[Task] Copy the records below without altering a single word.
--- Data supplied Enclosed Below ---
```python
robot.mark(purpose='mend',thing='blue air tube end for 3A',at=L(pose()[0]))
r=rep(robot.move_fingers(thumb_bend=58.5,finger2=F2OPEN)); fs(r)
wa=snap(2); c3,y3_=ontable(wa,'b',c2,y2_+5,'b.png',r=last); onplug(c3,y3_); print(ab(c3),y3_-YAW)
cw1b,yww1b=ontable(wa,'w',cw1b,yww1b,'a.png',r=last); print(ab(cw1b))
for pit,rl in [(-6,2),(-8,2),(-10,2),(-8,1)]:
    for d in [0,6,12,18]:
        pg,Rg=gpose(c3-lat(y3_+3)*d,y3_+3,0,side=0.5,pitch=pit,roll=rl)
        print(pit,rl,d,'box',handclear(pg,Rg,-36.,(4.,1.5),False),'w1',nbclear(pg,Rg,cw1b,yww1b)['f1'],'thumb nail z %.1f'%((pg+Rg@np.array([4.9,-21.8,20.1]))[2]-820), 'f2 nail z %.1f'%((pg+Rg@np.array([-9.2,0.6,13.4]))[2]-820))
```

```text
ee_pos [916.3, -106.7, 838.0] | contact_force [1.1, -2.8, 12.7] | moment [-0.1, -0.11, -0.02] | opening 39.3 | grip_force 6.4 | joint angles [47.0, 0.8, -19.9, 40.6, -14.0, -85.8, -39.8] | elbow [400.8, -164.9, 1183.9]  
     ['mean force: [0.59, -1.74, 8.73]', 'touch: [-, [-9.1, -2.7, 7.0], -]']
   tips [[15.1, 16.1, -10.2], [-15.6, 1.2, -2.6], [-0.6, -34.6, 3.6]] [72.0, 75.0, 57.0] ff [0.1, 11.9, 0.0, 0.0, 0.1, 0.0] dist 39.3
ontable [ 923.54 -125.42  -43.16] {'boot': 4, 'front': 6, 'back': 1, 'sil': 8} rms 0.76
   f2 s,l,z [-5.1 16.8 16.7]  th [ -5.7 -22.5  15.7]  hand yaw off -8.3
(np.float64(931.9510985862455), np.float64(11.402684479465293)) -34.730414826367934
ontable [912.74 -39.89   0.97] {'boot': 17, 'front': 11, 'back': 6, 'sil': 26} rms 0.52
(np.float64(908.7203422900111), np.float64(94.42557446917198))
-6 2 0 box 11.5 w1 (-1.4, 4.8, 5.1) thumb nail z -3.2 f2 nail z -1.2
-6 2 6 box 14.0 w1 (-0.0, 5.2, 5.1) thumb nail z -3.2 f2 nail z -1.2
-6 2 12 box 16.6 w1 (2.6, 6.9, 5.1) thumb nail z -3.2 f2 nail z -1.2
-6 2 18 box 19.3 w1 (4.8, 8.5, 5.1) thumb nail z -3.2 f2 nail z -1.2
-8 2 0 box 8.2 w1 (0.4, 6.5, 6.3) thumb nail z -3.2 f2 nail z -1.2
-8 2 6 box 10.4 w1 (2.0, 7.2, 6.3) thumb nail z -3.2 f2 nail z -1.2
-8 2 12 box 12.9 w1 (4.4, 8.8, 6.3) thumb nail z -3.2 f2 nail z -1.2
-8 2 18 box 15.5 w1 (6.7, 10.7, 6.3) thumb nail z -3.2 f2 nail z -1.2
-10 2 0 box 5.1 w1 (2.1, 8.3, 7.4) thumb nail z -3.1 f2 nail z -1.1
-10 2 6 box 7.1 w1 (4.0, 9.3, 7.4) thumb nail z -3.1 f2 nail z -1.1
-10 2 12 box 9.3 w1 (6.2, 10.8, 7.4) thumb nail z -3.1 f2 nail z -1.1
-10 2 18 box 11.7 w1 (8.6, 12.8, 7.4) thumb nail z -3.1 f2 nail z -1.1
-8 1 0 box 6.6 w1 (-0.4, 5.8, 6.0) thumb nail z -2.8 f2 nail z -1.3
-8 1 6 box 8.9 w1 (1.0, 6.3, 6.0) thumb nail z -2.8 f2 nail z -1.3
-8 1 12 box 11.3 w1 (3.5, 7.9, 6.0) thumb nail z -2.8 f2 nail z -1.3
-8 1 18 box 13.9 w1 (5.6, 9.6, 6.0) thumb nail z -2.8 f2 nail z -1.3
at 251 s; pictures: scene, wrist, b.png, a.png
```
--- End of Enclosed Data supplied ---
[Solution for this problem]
```python
robot.mark(purpose='mend',thing='blue air tube end for 3A',at=L(pose()[0]))
r=rep(robot.move_fingers(thumb_bend=58.5,finger2=F2OPEN)); fs(r)
wa=snap(2); c3,y3_=ontable(wa,'b',c2,y2_+5,'b.png',r=last); onplug(c3,y3_); print(ab(c3),y3_-YAW)
cw1b,yww1b=ontable(wa,'w',cw1b,yww1b,'a.png',r=last); print(ab(cw1b))
for pit,rl in [(-6,2),(-8,2),(-10,2),(-8,1)]:
    for d in [0,6,12,18]:
        pg,Rg=gpose(c3-lat(y3_+3)*d,y3_+3,0,side=0.5,pitch=pit,roll=rl)
        print(pit,rl,d,'box',handclear(pg,Rg,-36.,(4.,1.5),False),'w1',nbclear(pg,Rg,cw1b,yww1b)['f1'],'thumb nail z %.1f'%((pg+Rg@np.array([4.9,-21.8,20.1]))[2]-820), 'f2 nail z %.1f'%((pg+Rg@np.array([-9.2,0.6,13.4]))[2]-820))
```

```text
ee_pos [916.3, -106.7, 838.0] | contact_force [1.1, -2.8, 12.7] | moment [-0.1, -0.11, -0.02] | opening 39.3 | grip_force 6.4 | joint angles [47.0, 0.8, -19.9, 40.6, -14.0, -85.8, -39.8] | elbow [400.8, -164.9, 1183.9]  
     ['mean force: [0.59, -1.74, 8.73]', 'touch: [-, [-9.1, -2.7, 7.0], -]']
   tips [[15.1, 16.1, -10.2], [-15.6, 1.2, -2.6], [-0.6, -34.6, 3.6]] [72.0, 75.0, 57.0] ff [0.1, 11.9, 0.0, 0.0, 0.1, 0.0] dist 39.3
ontable [ 923.54 -125.42  -43.16] {'boot': 4, 'front': 6, 'back': 1, 'sil': 8} rms 0.76
   f2 s,l,z [-5.1 16.8 16.7]  th [ -5.7 -22.5  15.7]  hand yaw off -8.3
(np.float64(931.9510985862455), np.float64(11.402684479465293)) -34.730414826367934
ontable [912.74 -39.89   0.97] {'boot': 17, 'front': 11, 'back': 6, 'sil': 26} rms 0.52
(np.float64(908.7203422900111), np.float64(94.42557446917198))
-6 2 0 box 11.5 w1 (-1.4, 4.8, 5.1) thumb nail z -3.2 f2 nail z -1.2
-6 2 6 box 14.0 w1 (-0.0, 5.2, 5.1) thumb nail z -3.2 f2 nail z -1.2
-6 2 12 box 16.6 w1 (2.6, 6.9, 5.1) thumb nail z -3.2 f2 nail z -1.2
-6 2 18 box 19.3 w1 (4.8, 8.5, 5.1) thumb nail z -3.2 f2 nail z -1.2
-8 2 0 box 8.2 w1 (0.4, 6.5, 6.3) thumb nail z -3.2 f2 nail z -1.2
-8 2 6 box 10.4 w1 (2.0, 7.2, 6.3) thumb nail z -3.2 f2 nail z -1.2
-8 2 12 box 12.9 w1 (4.4, 8.8, 6.3) thumb nail z -3.2 f2 nail z -1.2
-8 2 18 box 15.5 w1 (6.7, 10.7, 6.3) thumb nail z -3.2 f2 nail z -1.2
-10 2 0 box 5.1 w1 (2.1, 8.3, 7.4) thumb nail z -3.1 f2 nail z -1.1
-10 2 6 box 7.1 w1 (4.0, 9.3, 7.4) thumb nail z -3.1 f2 nail z -1.1
-10 2 12 box 9.3 w1 (6.2, 10.8, 7.4) thumb nail z -3.1 f2 nail z -1.1
-10 2 18 box 11.7 w1 (8.6, 12.8, 7.4) thumb nail z -3.1 f2 nail z -1.1
-8 1 0 box 6.6 w1 (-0.4, 5.8, 6.0) thumb nail z -2.8 f2 nail z -1.3
-8 1 6 box 8.9 w1 (1.0, 6.3, 6.0) thumb nail z -2.8 f2 nail z -1.3
-8 1 12 box 11.3 w1 (3.5, 7.9, 6.0) thumb nail z -2.8 f2 nail z -1.3
-8 1 18 box 13.9 w1 (5.6, 9.6, 6.0) thumb nail z -2.8 f2 nail z -1.3
at 251 s; pictures: scene, wrist, b.png, a.png
```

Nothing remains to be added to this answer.